To expand further, Luukko said, Comcast-Spectacor could return to minor league hockey, a space it left when it sold the American Hockey League’s Philadelphia Phantoms in 2009. The club, the Flyers’ top affiliate, played most home games at the Spectrum before relocating to the Glens Falls (N.Y.) Civic Center.
The United States Hockey League, a junior amateur league in the Midwest, is one possibility, Luukko said.
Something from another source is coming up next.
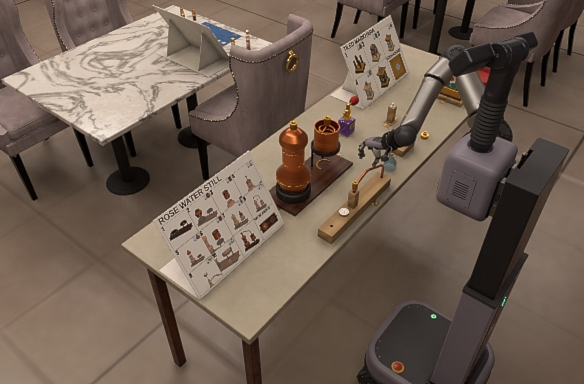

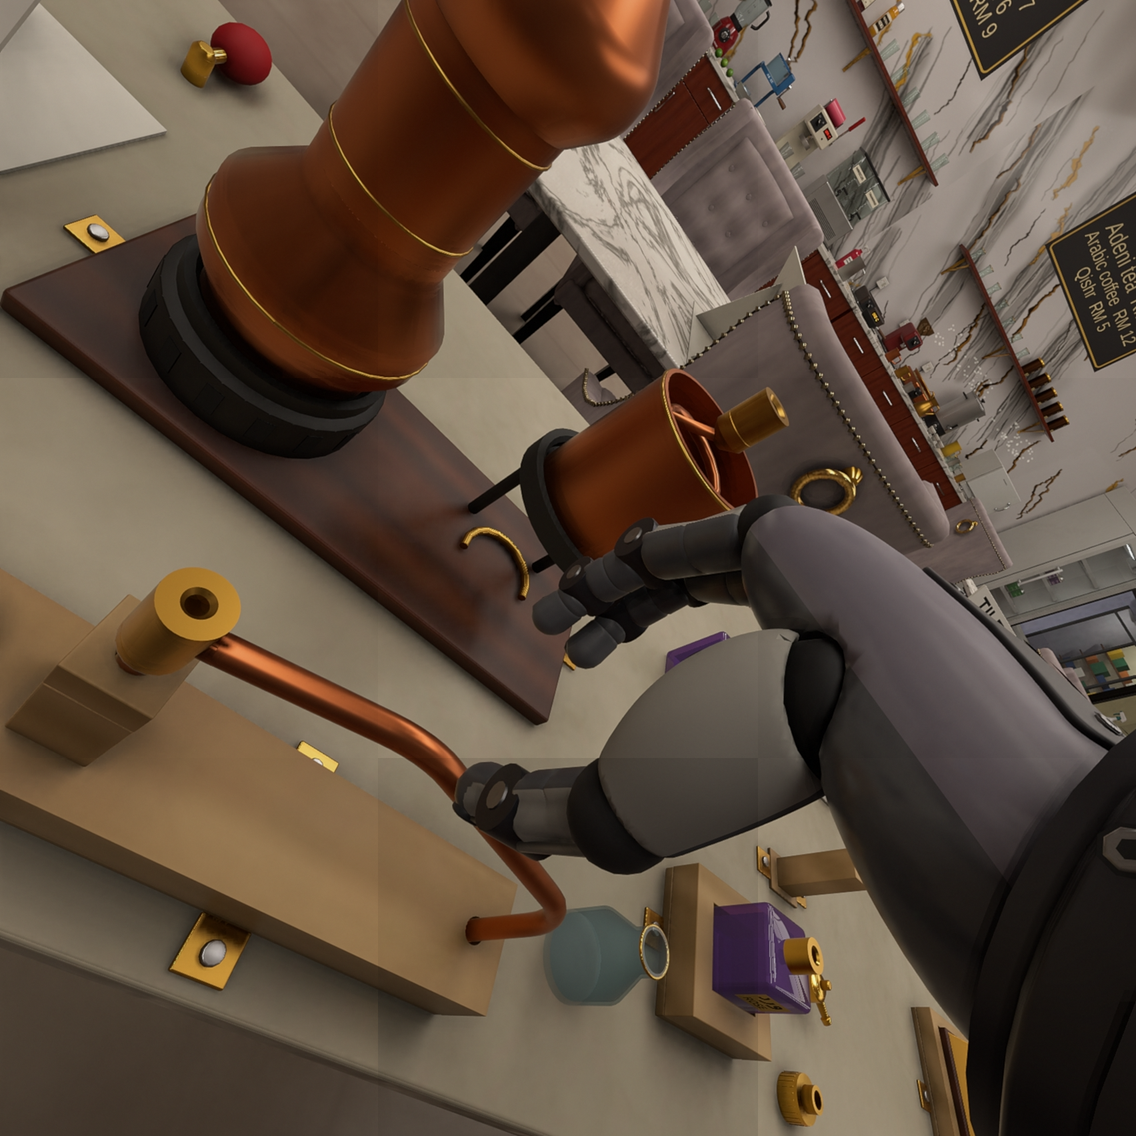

His son Nick plays for the USHL’s team in Dubuque, Iowa, where his father travels to see him in action.
“We think that’s a great product and is only going to grow,” Luukko said.
Comcast-Spectacor may also dive further into technology beyond what FanOne Marketing now provides teams with its CRM platforms, maybe working with Comcast itself to develop new applications for mobile devices to improve their interaction with fans, Luukko said.
Whatever it is, Comcast-Spectacor will continue its methodical approach to build all lines of business for the long term, with Luukko most likely taking over for Snider as Comcast-Spectacor’s CEO after the 78-year-old boss announces his retirement. Snider has yet to say when he will step down, but when the time comes he plans to recommend that Luukko take the reins (Comcast officials will make the final decision). With that, the culture of independence they both developed for success in the sports facilities industry would continue uninterrupted.
“We’re not an organization that rolls up businesses through acquisitions only to look for an exit strategy,” Luukko said. “We’ve become a very big company, but we still have that entrepreneurial spirit of a great mom-and-pop business.”